MOULTRIE -- An Odom Elementary School fifth grader was hospitalized over the weekend due to contracting shigella from an unknown source.
Shigellosis, a fecal/oral infectious disease, is on the rise in Georgia. Colquitt County has had at least 15 reported cases of the bacterial infection in the past several months, and the boy's case is the worst so far, health officials said.
Thursday night an hour after his mother noticed a fever, he began complaining of severe stomach cramps. He vomited through the night, his mother said.
Friday, he was terribly weak and began passing blood in diarrhea. Bloody diarrhea is an indication of shigella infection.
"To me, every time he went to the restroom, it seemed like there was more and more blood," said Susan Martinez, the boy's mother.
The boy went to his family pediatrician in the morning before blood was evident and later was admitted to Colquitt Regional Medical Center. By Saturday afternoon, the worst of the infection had blown over, and by Sunday, he was home.
The rest of her family is fine, she said.
There is a marked increase of shigellosis in Georgia. As of October 2002, 1,729 reported shigella infections were reported compared to about 455 in October 2001, Georgia public health officials said. Outside of Atlanta, the Albany health district has the largest number of infections, according to the most recent public health figures.
Shigellosis results in 600,000 deaths in the world annually, particularly in tropical and temperate climates. But no one has died in Georgia in at least five years from the disease, health officials said.
A severe infection with high fever may also be associated with seizures in children less than two years old. Some persons who are infected may have no symptoms at all but may still pass the shigella bacteria to others, health officials said.
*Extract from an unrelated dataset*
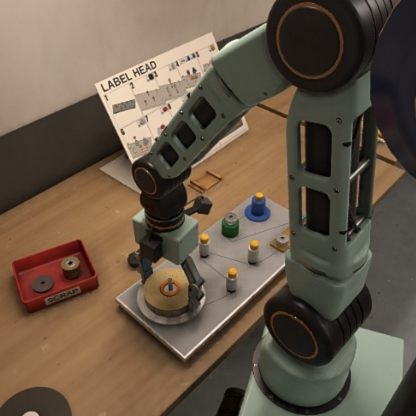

"We are investigating every case that comes to our attention," said Dan Staib, regional director of Acute, Chronic and Infectious Disease. "But it's hard to say where it's coming from. ... But we do know that hand washing and appropriate personal hygiene will prevent the transmission to other individuals."
In Colquitt County, the health department has investigated several daycares and the high school, Staib said.
"What's unusual is that we can't isolate the source," he said.
Shigella is a human fecal/oral infectious disease-- meaning somebody has to be sick with shigella to begin with, and then another person somehow comes in contact with it. The different ways to become infected are innumerable, Staib said.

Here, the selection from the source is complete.